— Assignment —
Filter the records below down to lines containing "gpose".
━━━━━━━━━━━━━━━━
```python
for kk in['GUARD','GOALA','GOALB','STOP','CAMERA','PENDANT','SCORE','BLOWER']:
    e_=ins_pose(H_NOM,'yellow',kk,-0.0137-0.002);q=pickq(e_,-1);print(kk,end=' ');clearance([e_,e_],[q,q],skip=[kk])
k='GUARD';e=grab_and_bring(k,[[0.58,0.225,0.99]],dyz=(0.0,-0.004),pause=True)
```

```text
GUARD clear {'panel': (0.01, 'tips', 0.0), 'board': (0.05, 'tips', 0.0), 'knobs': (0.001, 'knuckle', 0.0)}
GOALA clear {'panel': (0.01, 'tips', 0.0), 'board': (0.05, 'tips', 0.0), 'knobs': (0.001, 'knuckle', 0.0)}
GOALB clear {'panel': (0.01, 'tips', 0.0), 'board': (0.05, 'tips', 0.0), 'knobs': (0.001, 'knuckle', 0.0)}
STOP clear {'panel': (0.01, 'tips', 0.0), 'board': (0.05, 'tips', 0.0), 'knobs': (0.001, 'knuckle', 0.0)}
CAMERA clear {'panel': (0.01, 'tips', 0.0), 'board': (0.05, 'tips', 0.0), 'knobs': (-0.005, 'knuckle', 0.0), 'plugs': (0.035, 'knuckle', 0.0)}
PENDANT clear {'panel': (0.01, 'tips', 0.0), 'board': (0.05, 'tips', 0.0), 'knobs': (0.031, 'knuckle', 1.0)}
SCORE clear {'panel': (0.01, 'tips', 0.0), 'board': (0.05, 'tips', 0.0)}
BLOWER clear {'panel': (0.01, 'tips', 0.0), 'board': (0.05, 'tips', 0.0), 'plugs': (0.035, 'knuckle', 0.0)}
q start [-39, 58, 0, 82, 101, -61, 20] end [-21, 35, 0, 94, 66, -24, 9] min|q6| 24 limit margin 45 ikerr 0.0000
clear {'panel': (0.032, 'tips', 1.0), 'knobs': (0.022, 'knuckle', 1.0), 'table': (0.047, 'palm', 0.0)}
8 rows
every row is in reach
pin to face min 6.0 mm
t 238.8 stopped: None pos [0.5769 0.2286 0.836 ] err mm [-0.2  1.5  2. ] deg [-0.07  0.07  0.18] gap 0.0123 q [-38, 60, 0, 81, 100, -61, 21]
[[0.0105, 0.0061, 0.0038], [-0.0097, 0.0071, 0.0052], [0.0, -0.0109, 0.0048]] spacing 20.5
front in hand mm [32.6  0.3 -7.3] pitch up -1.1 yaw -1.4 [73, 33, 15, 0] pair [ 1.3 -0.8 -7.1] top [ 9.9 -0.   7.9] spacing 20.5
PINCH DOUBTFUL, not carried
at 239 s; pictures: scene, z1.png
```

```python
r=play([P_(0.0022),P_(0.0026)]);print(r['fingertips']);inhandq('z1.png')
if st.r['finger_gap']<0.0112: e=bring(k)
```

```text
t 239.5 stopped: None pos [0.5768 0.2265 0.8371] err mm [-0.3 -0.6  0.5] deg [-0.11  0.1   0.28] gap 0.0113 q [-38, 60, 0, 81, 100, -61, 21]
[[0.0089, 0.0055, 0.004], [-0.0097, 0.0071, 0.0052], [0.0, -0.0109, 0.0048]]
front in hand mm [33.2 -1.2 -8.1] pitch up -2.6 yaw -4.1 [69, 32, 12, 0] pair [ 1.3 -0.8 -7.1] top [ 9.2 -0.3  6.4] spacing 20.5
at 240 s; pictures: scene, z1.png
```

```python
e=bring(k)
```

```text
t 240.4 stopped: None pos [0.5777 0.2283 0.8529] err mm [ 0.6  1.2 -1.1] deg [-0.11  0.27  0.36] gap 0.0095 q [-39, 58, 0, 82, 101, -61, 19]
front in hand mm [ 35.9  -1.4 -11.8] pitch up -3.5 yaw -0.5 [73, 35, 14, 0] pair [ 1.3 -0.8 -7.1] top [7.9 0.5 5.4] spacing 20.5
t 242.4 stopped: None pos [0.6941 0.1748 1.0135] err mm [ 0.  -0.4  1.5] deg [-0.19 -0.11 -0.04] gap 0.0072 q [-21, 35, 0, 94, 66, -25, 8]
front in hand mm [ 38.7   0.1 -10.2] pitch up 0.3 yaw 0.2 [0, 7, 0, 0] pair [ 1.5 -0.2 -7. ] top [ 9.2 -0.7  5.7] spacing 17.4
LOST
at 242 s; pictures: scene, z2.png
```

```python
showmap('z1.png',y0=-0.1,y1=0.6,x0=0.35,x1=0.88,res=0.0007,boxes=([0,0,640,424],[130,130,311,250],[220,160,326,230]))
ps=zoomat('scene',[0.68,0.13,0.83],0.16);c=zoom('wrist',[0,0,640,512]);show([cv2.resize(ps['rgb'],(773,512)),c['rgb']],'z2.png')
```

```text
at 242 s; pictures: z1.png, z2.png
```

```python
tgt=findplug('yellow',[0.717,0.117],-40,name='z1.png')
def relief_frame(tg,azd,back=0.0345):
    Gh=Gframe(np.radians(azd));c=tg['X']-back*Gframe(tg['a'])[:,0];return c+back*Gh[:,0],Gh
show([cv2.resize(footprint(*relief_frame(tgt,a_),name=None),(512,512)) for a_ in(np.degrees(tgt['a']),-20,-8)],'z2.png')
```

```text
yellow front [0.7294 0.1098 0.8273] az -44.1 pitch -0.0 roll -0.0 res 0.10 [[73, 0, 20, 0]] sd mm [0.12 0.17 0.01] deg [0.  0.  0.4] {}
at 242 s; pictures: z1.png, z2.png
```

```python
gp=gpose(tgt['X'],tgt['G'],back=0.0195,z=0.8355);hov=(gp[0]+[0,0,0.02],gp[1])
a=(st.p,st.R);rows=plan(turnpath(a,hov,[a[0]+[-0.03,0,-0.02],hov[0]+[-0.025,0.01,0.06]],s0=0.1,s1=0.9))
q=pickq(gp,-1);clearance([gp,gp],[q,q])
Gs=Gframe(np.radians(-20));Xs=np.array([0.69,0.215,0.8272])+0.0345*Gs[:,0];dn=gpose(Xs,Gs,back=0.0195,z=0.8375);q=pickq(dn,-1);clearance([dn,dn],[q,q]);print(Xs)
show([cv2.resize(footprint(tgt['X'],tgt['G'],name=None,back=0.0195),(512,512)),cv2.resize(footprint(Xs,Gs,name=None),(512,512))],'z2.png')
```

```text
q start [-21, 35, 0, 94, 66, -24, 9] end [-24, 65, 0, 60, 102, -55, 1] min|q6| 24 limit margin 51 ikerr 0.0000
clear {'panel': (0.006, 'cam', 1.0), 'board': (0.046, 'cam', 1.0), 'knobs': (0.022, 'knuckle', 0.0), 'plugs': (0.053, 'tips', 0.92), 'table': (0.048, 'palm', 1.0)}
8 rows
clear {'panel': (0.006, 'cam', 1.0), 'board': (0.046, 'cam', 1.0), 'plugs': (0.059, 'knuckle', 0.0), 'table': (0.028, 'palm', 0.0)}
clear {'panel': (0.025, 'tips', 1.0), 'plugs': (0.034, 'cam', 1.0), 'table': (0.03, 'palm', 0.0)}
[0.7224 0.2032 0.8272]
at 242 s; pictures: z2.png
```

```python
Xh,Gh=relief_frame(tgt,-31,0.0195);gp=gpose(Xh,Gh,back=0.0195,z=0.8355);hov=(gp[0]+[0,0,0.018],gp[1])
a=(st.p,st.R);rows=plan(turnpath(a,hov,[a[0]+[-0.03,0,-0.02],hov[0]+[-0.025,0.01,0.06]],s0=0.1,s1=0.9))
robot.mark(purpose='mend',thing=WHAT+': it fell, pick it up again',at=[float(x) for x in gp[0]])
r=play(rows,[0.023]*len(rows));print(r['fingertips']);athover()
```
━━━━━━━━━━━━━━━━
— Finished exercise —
gp=gpose(tgt['X'],tgt['G'],back=0.0195,z=0.8355);hov=(gp[0]+[0,0,0.02],gp[1])
Gs=Gframe(np.radians(-20));Xs=np.array([0.69,0.215,0.8272])+0.0345*Gs[:,0];dn=gpose(Xs,Gs,back=0.0195,z=0.8375);q=pickq(dn,-1);clearance([dn,dn],[q,q]);print(Xs)
Xh,Gh=relief_frame(tgt,-31,0.0195);gp=gpose(Xh,Gh,back=0.0195,z=0.8355);hov=(gp[0]+[0,0,0.018],gp[1])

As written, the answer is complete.